Kenyan visual artist Wangechi Mutu's "Sirens & Serpants" exhibit, 'Nguva na Nyoka,' is on display at Victoria Miro in London.

Images via Victoria Miro Gallery


Last February Kenyan visual artist Wangechi Mutu gave Okayafrica a behind-the-scenes tour of her first solo museum exhibition in the US. Mutu returned this week with a new exhibit at the Victoria Miro Gallery in London (October 14th-December 19th). Nguva na Nyoka, which means "Sirens and Serpents" in Kiswahili, draws influence from a range of cultures and mythology, like East African coastal myths, specifically the nguvas (water women). In an interview conducted by Teju Cole for The Guardian, Mutu explains her interest in Nguvas and other coastal myths. “I am fascinated by these ocean-grown folks," she says. "On the coast, there’s all this cross-pollination of ideas. Someone thinks they saw something. One person’s madness is reiterated by another, and a story is born. The rumour becomes a substitute for news.”

Nguva na Nyoka, similar to Mutu's previous work, is influenced by cultural views of the female body and femininity, race, gender, and western pop culture. When we caught up with Mutu in February she described her interest and focus on the feminine. "Because I went to Catholic school I happen to have a deep love of a certain kind [of] imagery," she told us. "In some ways a lot of my singular female images are always a dedication to reworking that ultimately unfathomably impossible ideal of the Madonna."

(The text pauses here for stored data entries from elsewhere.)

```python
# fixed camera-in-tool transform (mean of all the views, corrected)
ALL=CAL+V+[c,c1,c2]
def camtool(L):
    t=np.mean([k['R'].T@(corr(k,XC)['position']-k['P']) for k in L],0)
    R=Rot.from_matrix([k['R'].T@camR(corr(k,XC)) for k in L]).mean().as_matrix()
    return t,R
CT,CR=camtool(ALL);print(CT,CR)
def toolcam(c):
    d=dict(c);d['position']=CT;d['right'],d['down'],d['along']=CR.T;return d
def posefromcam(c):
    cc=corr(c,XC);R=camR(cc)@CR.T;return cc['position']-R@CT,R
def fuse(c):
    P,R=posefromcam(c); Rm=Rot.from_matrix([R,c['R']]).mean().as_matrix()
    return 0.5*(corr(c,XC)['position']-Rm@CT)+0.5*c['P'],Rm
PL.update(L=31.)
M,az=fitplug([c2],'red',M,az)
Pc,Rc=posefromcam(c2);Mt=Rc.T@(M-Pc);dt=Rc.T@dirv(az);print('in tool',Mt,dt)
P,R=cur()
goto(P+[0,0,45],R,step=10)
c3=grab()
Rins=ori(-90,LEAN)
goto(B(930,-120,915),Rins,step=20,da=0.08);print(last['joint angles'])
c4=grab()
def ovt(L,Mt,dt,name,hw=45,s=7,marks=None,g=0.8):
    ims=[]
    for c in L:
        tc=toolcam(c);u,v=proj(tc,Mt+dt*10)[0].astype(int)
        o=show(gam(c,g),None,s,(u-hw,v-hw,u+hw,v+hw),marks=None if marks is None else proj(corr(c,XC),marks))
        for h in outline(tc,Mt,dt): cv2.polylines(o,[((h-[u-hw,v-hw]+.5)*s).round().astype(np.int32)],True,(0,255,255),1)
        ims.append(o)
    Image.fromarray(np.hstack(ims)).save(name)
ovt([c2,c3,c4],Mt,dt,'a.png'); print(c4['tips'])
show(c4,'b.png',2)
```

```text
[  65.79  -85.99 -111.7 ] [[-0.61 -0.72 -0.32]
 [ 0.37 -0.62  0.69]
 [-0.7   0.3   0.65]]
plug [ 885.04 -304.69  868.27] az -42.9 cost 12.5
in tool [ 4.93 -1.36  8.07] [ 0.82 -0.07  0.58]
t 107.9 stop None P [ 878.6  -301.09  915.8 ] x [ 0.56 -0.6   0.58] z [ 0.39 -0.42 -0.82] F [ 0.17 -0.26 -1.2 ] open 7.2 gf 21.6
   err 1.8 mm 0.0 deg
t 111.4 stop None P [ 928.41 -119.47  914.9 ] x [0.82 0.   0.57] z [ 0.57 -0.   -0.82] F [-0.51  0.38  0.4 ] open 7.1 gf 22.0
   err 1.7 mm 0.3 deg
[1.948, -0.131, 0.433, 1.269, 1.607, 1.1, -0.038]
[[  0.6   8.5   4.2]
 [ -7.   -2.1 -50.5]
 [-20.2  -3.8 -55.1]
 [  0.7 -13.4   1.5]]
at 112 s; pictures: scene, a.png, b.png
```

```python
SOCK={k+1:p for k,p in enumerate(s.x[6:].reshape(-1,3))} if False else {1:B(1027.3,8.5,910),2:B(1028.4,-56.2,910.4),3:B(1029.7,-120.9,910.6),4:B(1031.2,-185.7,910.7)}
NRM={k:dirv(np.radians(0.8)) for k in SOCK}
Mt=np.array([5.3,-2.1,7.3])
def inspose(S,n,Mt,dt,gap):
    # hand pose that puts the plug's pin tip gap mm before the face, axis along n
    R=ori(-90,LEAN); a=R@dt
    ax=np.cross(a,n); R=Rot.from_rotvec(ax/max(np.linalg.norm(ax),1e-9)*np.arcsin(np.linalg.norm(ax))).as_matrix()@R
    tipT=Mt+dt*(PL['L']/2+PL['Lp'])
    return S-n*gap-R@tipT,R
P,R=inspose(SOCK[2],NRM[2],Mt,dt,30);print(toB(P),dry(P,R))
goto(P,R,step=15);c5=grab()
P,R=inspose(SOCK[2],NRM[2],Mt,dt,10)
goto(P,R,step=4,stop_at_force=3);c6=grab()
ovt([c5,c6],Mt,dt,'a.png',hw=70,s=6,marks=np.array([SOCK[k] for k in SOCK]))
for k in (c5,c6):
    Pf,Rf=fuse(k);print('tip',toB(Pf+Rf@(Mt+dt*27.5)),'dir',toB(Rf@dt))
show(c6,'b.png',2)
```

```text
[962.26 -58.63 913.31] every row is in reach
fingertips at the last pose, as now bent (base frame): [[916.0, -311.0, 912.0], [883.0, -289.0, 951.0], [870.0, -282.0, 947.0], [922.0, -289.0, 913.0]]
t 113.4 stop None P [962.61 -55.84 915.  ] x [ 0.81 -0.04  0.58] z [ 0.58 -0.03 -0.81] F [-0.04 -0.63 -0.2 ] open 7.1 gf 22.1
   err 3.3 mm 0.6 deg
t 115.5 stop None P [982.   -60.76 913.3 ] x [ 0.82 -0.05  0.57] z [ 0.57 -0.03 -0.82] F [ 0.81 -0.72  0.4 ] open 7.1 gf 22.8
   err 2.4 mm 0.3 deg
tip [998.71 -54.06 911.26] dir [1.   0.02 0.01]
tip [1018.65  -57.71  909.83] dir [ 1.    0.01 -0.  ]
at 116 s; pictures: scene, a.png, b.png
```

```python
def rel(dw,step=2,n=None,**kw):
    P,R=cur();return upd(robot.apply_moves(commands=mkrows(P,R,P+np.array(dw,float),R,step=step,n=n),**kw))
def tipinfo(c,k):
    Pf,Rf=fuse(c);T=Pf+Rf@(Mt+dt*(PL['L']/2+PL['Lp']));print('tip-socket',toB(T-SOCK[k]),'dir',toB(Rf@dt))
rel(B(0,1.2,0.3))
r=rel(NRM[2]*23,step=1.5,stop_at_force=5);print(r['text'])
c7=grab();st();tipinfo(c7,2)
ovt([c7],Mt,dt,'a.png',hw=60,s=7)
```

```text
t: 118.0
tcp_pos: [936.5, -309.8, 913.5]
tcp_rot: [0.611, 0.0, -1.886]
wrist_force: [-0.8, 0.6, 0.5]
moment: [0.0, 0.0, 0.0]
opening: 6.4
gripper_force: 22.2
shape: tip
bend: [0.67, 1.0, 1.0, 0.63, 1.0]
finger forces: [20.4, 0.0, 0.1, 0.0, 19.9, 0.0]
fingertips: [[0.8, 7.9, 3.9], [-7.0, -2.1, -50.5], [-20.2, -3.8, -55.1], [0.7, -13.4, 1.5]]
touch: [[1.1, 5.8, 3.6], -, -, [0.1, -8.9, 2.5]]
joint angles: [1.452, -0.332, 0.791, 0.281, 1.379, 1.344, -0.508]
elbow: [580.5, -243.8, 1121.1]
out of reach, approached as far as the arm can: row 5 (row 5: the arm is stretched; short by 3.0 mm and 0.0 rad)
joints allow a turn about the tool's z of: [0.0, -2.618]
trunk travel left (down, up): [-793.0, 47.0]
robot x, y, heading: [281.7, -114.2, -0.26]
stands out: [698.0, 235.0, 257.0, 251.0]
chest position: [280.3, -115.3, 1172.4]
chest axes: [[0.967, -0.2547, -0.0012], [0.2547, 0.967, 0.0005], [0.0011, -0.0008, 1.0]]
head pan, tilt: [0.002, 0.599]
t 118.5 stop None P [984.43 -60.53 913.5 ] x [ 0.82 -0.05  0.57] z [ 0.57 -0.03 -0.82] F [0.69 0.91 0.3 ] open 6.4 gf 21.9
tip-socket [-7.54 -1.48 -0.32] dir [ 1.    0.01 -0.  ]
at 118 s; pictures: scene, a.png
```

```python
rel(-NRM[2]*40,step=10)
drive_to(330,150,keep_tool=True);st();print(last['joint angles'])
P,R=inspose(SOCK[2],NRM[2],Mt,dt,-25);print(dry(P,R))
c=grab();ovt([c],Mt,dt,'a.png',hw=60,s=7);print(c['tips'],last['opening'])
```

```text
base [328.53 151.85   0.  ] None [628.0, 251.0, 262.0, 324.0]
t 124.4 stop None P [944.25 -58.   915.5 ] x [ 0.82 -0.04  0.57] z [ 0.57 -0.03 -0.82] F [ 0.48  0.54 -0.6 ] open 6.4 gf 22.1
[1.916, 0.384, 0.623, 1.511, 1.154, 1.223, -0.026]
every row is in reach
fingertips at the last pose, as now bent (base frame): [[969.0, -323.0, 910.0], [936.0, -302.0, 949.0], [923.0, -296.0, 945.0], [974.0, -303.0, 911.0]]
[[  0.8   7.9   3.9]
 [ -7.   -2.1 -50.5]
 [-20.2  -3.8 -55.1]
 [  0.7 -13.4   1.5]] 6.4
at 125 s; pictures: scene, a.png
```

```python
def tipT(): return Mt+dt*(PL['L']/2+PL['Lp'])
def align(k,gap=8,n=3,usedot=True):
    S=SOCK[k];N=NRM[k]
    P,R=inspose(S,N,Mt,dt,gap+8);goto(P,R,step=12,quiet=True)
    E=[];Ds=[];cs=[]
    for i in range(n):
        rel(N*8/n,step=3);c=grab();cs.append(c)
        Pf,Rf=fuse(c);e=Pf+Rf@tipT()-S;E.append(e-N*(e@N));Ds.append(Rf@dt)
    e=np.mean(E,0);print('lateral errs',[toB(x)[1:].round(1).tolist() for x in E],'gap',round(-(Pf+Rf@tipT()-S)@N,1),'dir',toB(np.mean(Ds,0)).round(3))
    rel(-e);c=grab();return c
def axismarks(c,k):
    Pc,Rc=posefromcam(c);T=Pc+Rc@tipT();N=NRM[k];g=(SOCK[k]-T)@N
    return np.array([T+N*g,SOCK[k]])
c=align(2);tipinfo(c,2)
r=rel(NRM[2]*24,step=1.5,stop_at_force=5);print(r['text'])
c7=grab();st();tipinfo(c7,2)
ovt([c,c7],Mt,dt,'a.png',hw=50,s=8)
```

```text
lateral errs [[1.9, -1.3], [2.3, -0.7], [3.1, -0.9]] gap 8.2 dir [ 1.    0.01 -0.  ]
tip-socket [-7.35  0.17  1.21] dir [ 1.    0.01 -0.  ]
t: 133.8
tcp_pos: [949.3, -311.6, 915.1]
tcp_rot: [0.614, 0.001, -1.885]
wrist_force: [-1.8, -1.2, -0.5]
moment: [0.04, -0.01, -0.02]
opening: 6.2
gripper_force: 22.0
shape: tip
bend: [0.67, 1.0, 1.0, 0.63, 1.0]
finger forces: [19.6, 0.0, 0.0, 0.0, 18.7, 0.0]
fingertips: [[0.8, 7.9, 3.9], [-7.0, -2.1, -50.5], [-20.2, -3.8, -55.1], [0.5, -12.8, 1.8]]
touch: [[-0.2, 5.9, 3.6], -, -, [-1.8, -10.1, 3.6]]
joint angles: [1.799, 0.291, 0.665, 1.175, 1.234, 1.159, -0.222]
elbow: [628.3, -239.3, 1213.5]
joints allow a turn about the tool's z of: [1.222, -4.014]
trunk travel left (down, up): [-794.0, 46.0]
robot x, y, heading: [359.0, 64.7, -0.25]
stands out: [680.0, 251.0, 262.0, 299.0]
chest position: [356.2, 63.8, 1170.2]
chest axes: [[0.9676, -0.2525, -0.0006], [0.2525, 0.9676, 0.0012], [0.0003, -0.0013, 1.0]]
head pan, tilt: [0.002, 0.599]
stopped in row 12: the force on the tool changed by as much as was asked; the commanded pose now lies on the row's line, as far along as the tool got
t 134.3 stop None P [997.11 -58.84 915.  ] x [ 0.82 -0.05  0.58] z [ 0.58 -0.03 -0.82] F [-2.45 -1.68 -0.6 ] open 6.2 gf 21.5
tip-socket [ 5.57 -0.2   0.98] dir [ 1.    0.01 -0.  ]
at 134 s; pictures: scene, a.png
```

Along with featuring Mutu's latest collage, sculptural and video work, the new exhibit also includes Nguva, a video which the Victoria Miro describes as "a multi-tiered performance featuring the mesmeric eponymous role: a mysterious acquatic character who emerges from the sea onto land and wanders, restless, vicious and curious." See a preview of Mutu's mystical art in the gallery above. Nguva na Nyoka is on display at Victoria Miro in London October 14th-December 19th. Watch Mutu's Guide To A Fantastic Journey At The Brooklyn Museum via Okayafrica TV below.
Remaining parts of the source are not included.